Salah satu kepribadian yang paling dikagumi Farooq adalah kedisiplinan Jemmy saat berlatih.
“He always doing the best, that’s why he also get the best result (Dia selalu melakukan yang terbaik. Itulah sebabnya, ia dapat hasil yang terbaik juga),” ungkap Farooq.
Selain disiplin, Jemmy juga dikenal ramah. Sikap ini membuat proses latihan lebih mudah, meski Farooq berasal dari negara dan budaya yang berbeda.
Farooq menilai Jemmy mampu menempatkan diri. Ketika di arena latihan, Jemmy profesional sebagai seorang joki, sementara di luar latihan, ia bisa menjadi teman yang hangat.
Bagi Farooq, gelar Triple Crown tidak membuat Jemmy cepat puas. Ia melihat Jemmy sebagai pribadi yang ingin terus berkembang. Farooq pun yakin bahwa kemampuan Jemmy masih bisa diasah lebih jauh lagi, bahkan melampaui pencapaiannya sekarang.
Bagi Jemmy Runtu, kedisiplinan adalah kunci. Latihan yang konsisten membuatnya terus berkembang sebagai joki.
Ia juga berpesan kepada generasi muda yang ingin menekuni pacuan kuda.
“Tetap konsisten dan mau belajar.” ungkapnya.
Meski begitu, kecintaan Jemmy Runtu pada pacuan kuda tidak membuatnya memaksakan sang anak untuk mengikuti jejak yang sama.
Baginya, setiap orang berhak memilih jalannya sendiri, sementara ia tetap fokus menekuni profesinya dengan sepenuh hati. Dengan disiplin yang konsisten, etos kerja yang tinggi, dan sikap rendah hati, Jemmy menjadi salah satu joki terbaik Indonesia.

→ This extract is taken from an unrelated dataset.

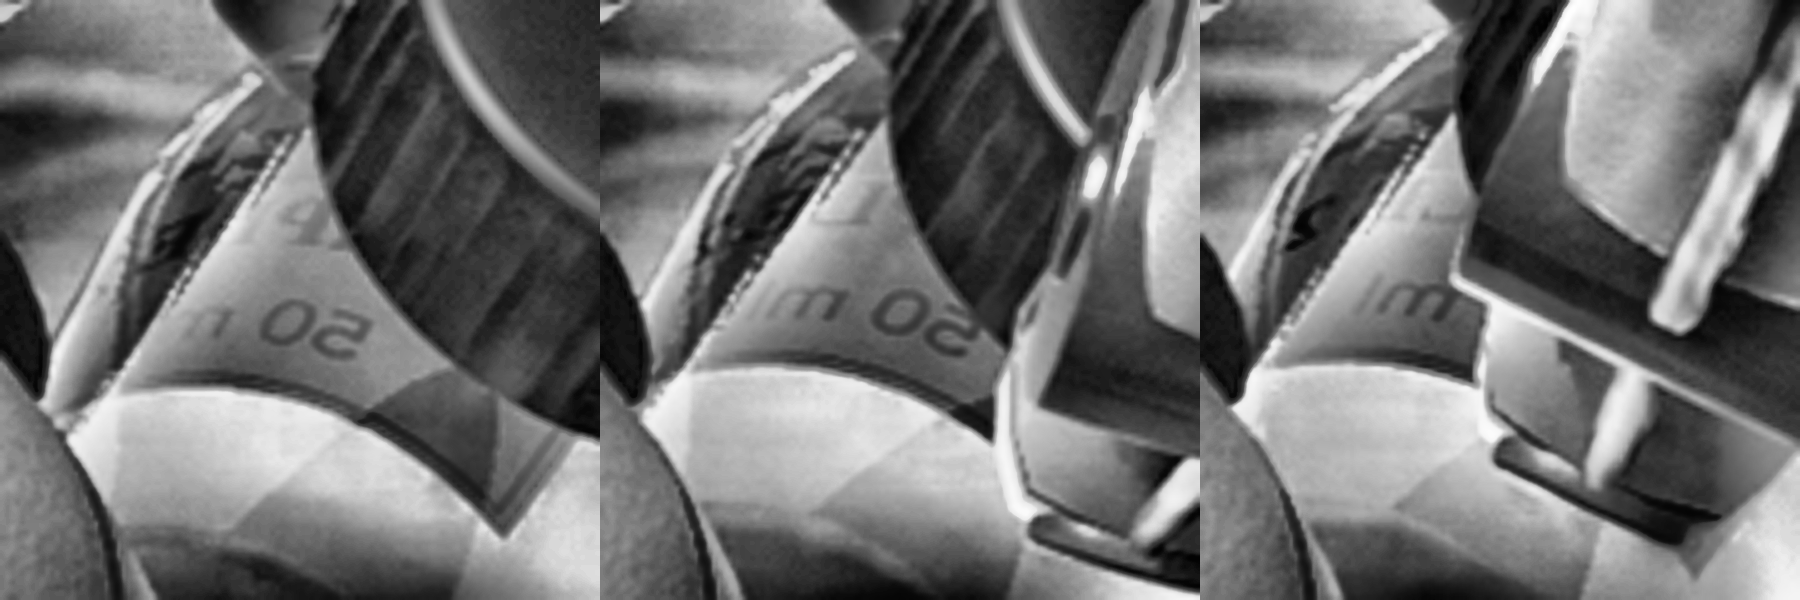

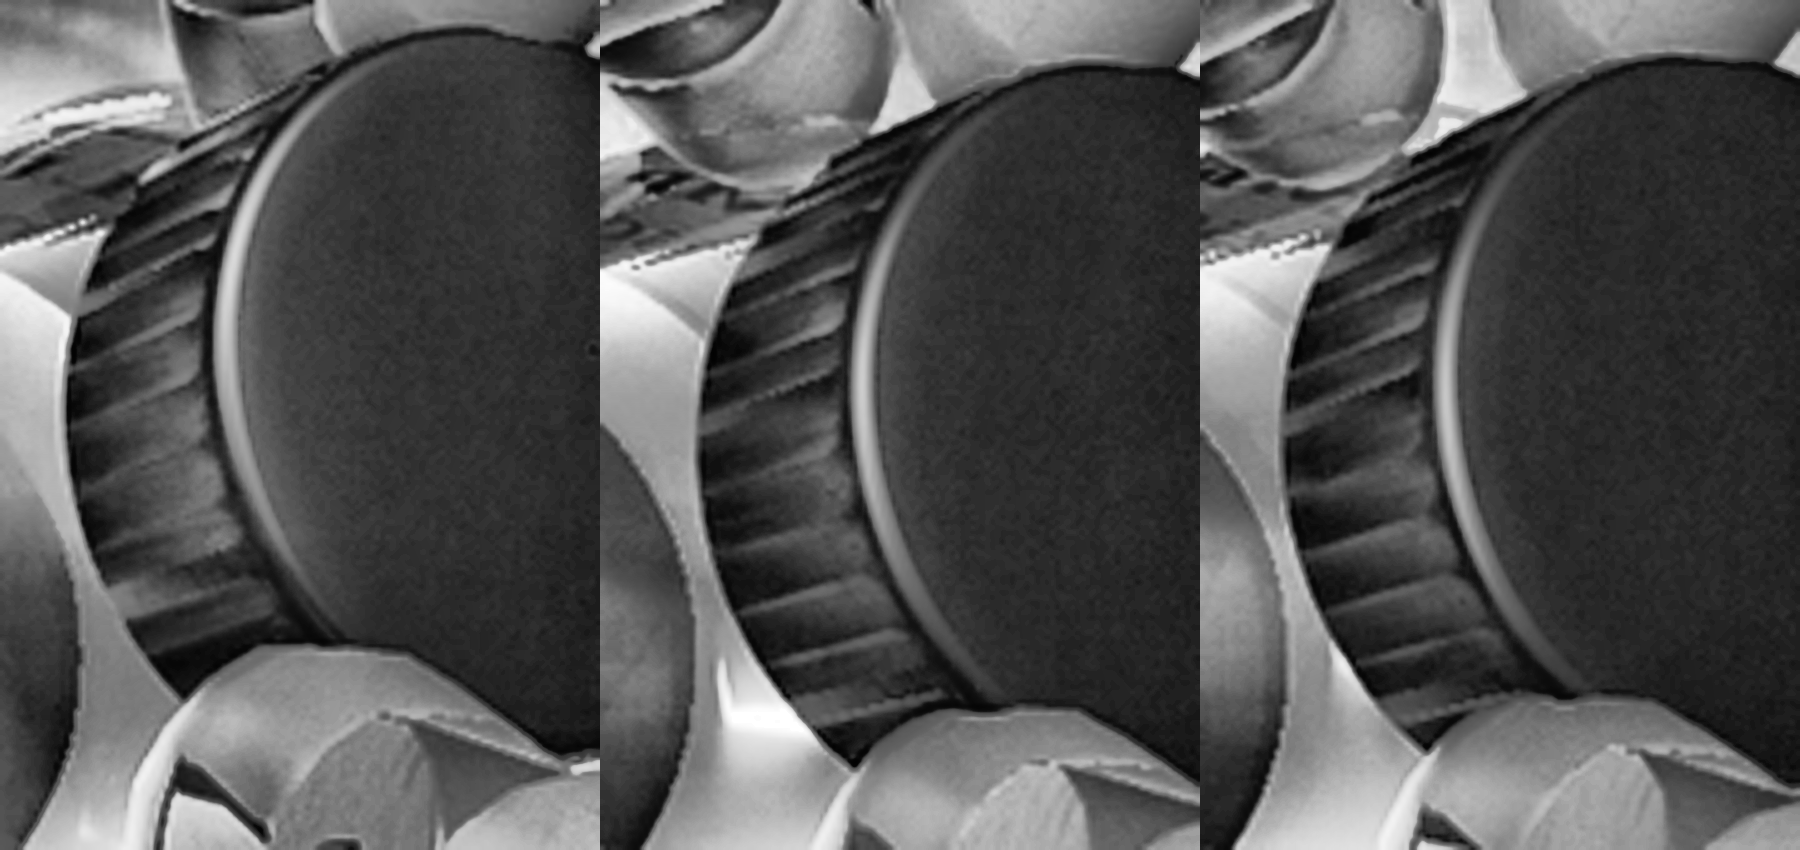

Dimulai dari lintasan lokal hingga kejuaraan nasional, ia membuktikan diri sebagai sosok yang bukan hanya mengejar gelar, melainkan juga menjaga kiprah olahraga pacuan kuda. Gelar Triple Crown hanyalah salah satu bukti bahwa perjalanan panjangnya masih terus berlanjut.